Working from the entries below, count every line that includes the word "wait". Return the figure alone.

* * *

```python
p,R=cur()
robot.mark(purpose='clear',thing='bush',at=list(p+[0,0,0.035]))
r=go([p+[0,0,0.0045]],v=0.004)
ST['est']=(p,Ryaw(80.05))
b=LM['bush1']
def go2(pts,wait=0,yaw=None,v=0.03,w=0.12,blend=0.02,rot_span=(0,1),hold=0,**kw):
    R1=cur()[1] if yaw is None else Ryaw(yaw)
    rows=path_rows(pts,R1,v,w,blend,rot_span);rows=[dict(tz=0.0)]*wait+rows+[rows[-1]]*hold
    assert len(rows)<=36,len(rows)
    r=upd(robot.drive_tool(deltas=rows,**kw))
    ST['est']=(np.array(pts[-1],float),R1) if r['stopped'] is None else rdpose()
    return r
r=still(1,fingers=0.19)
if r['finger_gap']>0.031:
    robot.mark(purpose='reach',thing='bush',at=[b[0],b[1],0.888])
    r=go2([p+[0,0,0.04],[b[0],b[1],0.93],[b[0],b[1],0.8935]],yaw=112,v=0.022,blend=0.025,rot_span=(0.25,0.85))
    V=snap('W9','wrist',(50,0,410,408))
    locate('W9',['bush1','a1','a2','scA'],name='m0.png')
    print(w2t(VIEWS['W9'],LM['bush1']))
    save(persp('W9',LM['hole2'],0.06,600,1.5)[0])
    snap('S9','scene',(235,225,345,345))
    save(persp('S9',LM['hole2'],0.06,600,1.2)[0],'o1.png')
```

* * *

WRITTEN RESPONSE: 2